The city isn’t without more socially relevant bragging points (which is completely different than a #humblebrag). It’s true that, according to some social media gurus, Atlantans are quick to jump on new technologies and experiment. Students from the historically black colleges on the Atlanta University Center which include Morehouse, Spelman, and Clark Atlanta, pounced on Twitter, says Brandon Sheats, a local web developer, because they could post quick, concise messages using the service’s technology that allows tweeting by text. (Peruse Twitter’s trending topics after the sun sets each night and you find young black people riffing on memes — “WhatILearnedFromMyHBCU,” for a recent example — well into the next day.) Atlanta’s Brazilian population is loyal to Orkut, a network service owned by Google that’s wildly popular and commonly referred to as the South American country’s Facebook. When Foursquare, which allows you to compete with your friends and tap deals by checking-in to locations and events, began beta testing, Atlanta was one of the first cities to be selected. Not only does the city boast lots of actual locations, giving fodder to Foursquare, but it had a strong following on Dodgeball, the service’s precursor.

Why we embrace these services might be because we’re so spread out. Stephen Fleming, vice president of Georgia Tech’s Enterprise Innovation Institute, says without Twitter, he and his peers, some of whom are as far off as Duluth, wouldn’t be able to share ideas or communicate in real time. No longer do people have to carve out 30 minutes to meet when they can just pitch concepts via direct message.

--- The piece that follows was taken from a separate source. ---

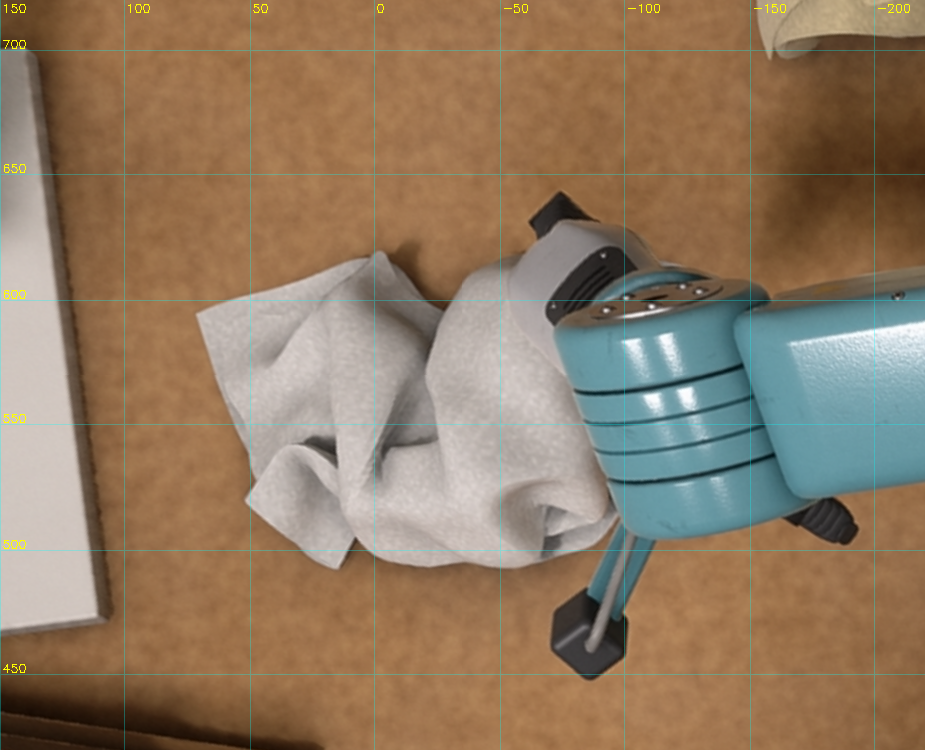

Lurking underneath all this social activity is a bustling industry of marketing agencies that handles the campaigns and innovators plotting how to create new technologies that could help people live more interesting or stress-free lives. Start-ups have picked up the banner first flown by local success stories such as MindSpring and WebMD. Among them: Regator, a blog aggregator; MailChimp, an email newsletter company; Scoutmob, the daily deal service that’s expanded to 13 cities; and a host of Facebook apps that were locally developed and then acquired by other companies.

Fueling both industries are the local universities, including SCAD and Georgia Tech, which churn out ideas and talent, and local tech-biz boosters. Meanwhile, Atlanta commercial real estate honchos not only want local firms to excel, but to also poach some of Silicon Valley’s established and upstart firms. A local team recently jetted to California to make its pitch, touting Atlanta’s low cost of living, talented young graduates, and cheap office space — features that could lure if not entire companies, perhaps research and design divisions.

But to assert we’re a San Fran of the South is absurd. There’s still a long way to go. Though Atlanta City Councilman Kwanza Hall has long been one of Twitter’s most active users — even landing on CNN after he urged his followers to call 911 for a woman — city, county, and state government agencies have only recently jumped on Twitter, and, to many observers, still don’t use the low-cost technologies to their full advantage. Mayor Kasim Reed, who during the mayoral campaign was very active on social media, has tweeted only once since Oct. 16. (Mayor Sam Adams of Portland tweeted nearly 10 times last Sunday.) The social media business community, which many involved say is vibrant but not as connected as in other cities, could share strategies. And start-ups could use better promotion by city and state officials and venture capitalists — which could help retain the talent that’s nurtured at state universities rather than watching them, upon graduation, flee for greener pastures in Silicon Valley.

There’s no shame, though, in being “pretty wired.” And given the speed at which change in the social media world occurs, we may actually deserve our digital rep sometime between next year and the time you’ve retweeted this story.